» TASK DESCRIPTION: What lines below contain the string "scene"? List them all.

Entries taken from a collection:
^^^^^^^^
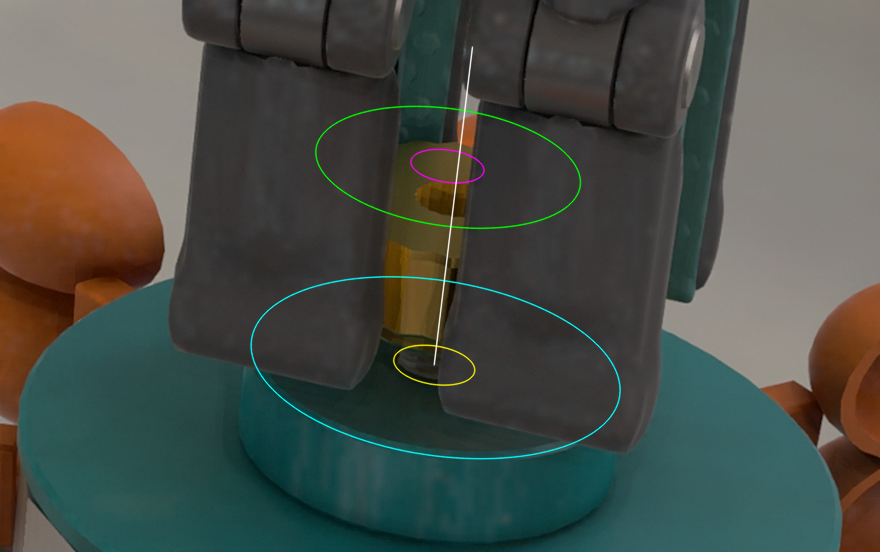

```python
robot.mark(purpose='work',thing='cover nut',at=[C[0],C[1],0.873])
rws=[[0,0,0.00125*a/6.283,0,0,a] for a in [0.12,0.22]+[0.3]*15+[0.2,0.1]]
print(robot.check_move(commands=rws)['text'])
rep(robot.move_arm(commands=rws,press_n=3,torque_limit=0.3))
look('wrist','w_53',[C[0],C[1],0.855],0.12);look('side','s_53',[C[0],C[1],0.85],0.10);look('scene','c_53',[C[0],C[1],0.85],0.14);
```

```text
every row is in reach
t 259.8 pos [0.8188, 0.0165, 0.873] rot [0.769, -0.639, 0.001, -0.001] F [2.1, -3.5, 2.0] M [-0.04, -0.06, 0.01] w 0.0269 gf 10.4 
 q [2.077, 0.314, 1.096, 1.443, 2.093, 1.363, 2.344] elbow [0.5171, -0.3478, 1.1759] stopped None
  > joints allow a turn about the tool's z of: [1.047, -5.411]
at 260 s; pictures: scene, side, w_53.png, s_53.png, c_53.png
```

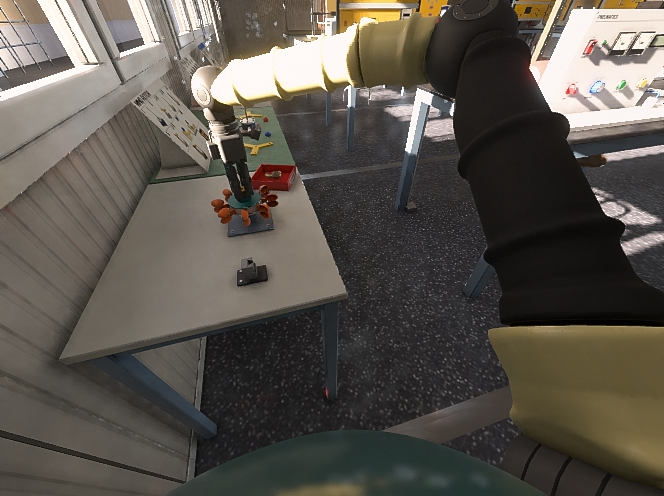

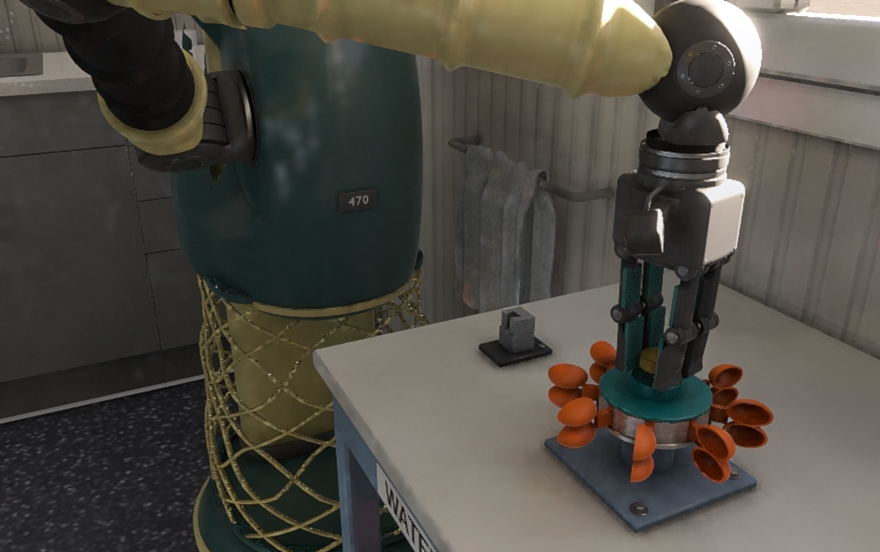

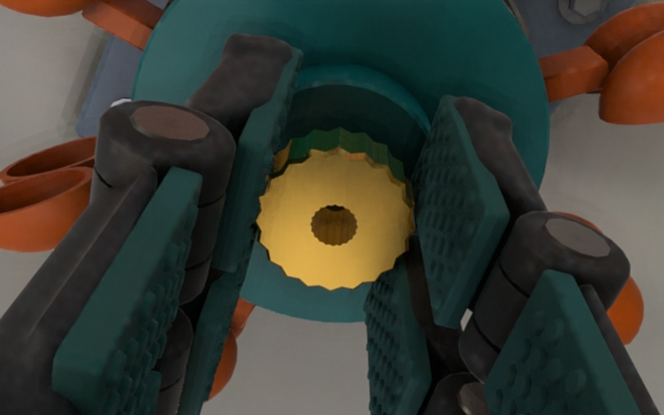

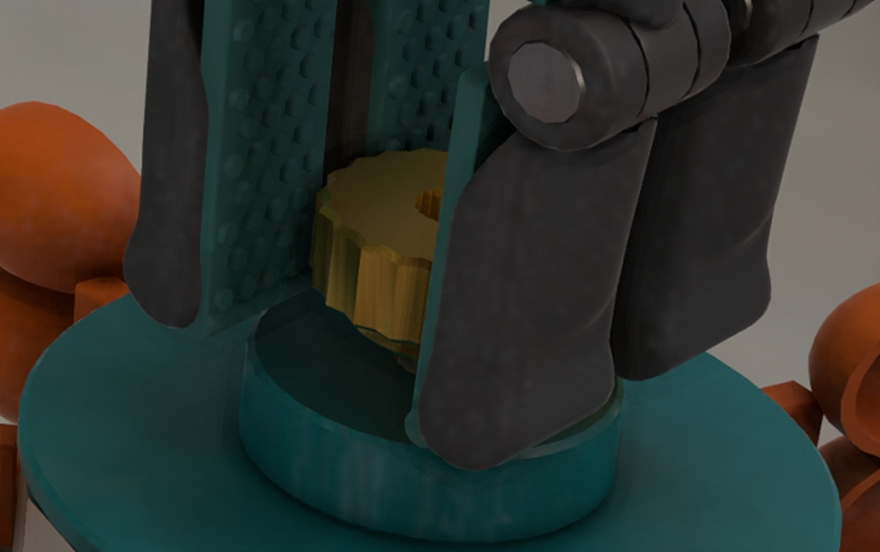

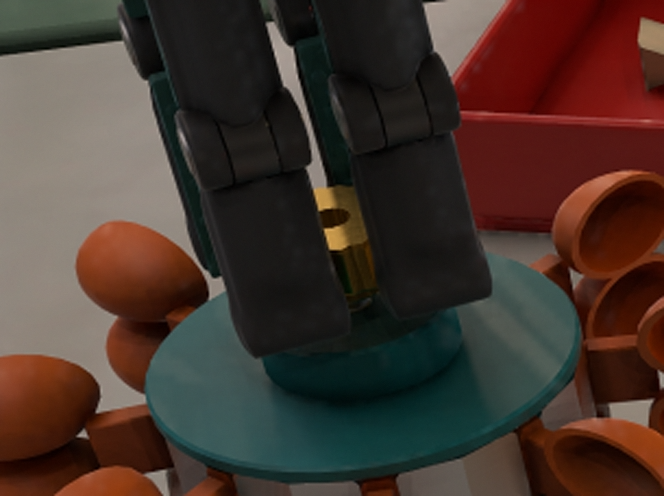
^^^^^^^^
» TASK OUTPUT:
look('wrist','w_53',[C[0],C[1],0.855],0.12);look('side','s_53',[C[0],C[1],0.85],0.10);look('scene','c_53',[C[0],C[1],0.85],0.14);
at 260 s; pictures: scene, side, w_53.png, s_53.png, c_53.png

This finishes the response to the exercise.